Check if $ x+1 $ is a factor of $ -3x^{3}+8x^{2}+3x-7 $.
Answer
The synthetic division table is:
$$ \begin{array}{c|rrrr}-1&-3&8&3&-7\\& & 3& -11& \color{black}{8} \\ \hline &\color{blue}{-3}&\color{blue}{11}&\color{blue}{-8}&\color{orangered}{1} \end{array} $$Because the remainder $ \left( \color{red}{ 1 } \right) $ is not zero, we conclude that the $ x+1 $ is not a factor of $ -3x^{3}+8x^{2}+3x-7$.
Explanation
First we need to create a synthetic division table.
Step 1 : Write down the coefficients of the dividend into division table.
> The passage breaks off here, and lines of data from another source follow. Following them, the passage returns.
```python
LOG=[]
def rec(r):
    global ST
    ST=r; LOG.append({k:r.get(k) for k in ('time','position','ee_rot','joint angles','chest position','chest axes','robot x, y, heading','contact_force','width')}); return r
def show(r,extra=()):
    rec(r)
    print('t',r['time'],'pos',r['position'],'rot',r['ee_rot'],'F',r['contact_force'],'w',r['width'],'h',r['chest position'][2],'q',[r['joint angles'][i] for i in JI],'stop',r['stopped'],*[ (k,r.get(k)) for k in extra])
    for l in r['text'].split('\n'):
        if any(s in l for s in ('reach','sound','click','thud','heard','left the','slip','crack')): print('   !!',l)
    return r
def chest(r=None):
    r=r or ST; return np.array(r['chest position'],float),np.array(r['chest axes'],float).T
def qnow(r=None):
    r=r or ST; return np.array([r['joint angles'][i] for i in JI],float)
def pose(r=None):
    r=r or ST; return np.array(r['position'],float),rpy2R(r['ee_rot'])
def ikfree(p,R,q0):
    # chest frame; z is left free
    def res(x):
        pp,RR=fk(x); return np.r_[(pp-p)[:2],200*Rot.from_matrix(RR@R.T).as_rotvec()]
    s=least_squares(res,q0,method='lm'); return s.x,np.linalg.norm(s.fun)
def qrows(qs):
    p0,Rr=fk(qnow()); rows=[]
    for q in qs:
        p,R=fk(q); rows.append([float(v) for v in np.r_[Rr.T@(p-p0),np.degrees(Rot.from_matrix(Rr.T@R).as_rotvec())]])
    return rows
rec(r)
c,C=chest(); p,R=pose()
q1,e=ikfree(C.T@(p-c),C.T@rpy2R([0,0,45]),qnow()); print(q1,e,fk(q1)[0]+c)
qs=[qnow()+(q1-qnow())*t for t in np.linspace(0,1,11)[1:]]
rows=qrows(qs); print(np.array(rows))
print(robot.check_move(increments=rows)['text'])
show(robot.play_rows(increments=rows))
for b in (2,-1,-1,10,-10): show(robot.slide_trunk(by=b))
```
Put the zero from $ x + 1 = 0 $ ( $ x = \color{blue}{ -1 } $ ) at the left.
$$ \begin{array}{c|rrrr}\color{blue}{-1}&-3&8&3&-7\\& & & & \\ \hline &&&& \end{array} $$Step 1 : Bring down the leading coefficient to the bottom row.
$$ \begin{array}{c|rrrr}-1&\color{orangered}{ -3 }&8&3&-7\\& & & & \\ \hline &\color{orangered}{-3}&&& \end{array} $$Step 2 : Multiply by the number on the left, and carry the result into the next column: $ \color{blue}{ -1 } \cdot \color{blue}{ \left( -3 \right) } = \color{blue}{ 3 } $.
$$ \begin{array}{c|rrrr}\color{blue}{-1}&-3&8&3&-7\\& & \color{blue}{3} & & \\ \hline &\color{blue}{-3}&&& \end{array} $$Step 3 : Add down last column: $ \color{orangered}{ 8 } + \color{orangered}{ 3 } = \color{orangered}{ 11 } $
$$ \begin{array}{c|rrrr}-1&-3&\color{orangered}{ 8 }&3&-7\\& & \color{orangered}{3} & & \\ \hline &-3&\color{orangered}{11}&& \end{array} $$Step 4 : Multiply by the number on the left, and carry the result into the next column: $ \color{blue}{ -1 } \cdot \color{blue}{ 11 } = \color{blue}{ -11 } $.
$$ \begin{array}{c|rrrr}\color{blue}{-1}&-3&8&3&-7\\& & 3& \color{blue}{-11} & \\ \hline &-3&\color{blue}{11}&& \end{array} $$Step 5 : Add down last column: $ \color{orangered}{ 3 } + \color{orangered}{ \left( -11 \right) } = \color{orangered}{ -8 } $
$$ \begin{array}{c|rrrr}-1&-3&8&\color{orangered}{ 3 }&-7\\& & 3& \color{orangered}{-11} & \\ \hline &-3&11&\color{orangered}{-8}& \end{array} $$Step 6 : Multiply by the number on the left, and carry the result into the next column: $ \color{blue}{ -1 } \cdot \color{blue}{ \left( -8 \right) } = \color{blue}{ 8 } $.
$$ \begin{array}{c|rrrr}\color{blue}{-1}&-3&8&3&-7\\& & 3& -11& \color{blue}{8} \\ \hline &-3&11&\color{blue}{-8}& \end{array} $$Step 7 : Add down last column: $ \color{orangered}{ -7 } + \color{orangered}{ 8 } = \color{orangered}{ 1 } $
$$ \begin{array}{c|rrrr}-1&-3&8&3&\color{orangered}{ -7 }\\& & 3& -11& \color{orangered}{8} \\ \hline &\color{blue}{-3}&\color{blue}{11}&\color{blue}{-8}&\color{orangered}{1} \end{array} $$Remainder is the last entry in the bottom row $ \left(\color{red}{ 1 }\right)$.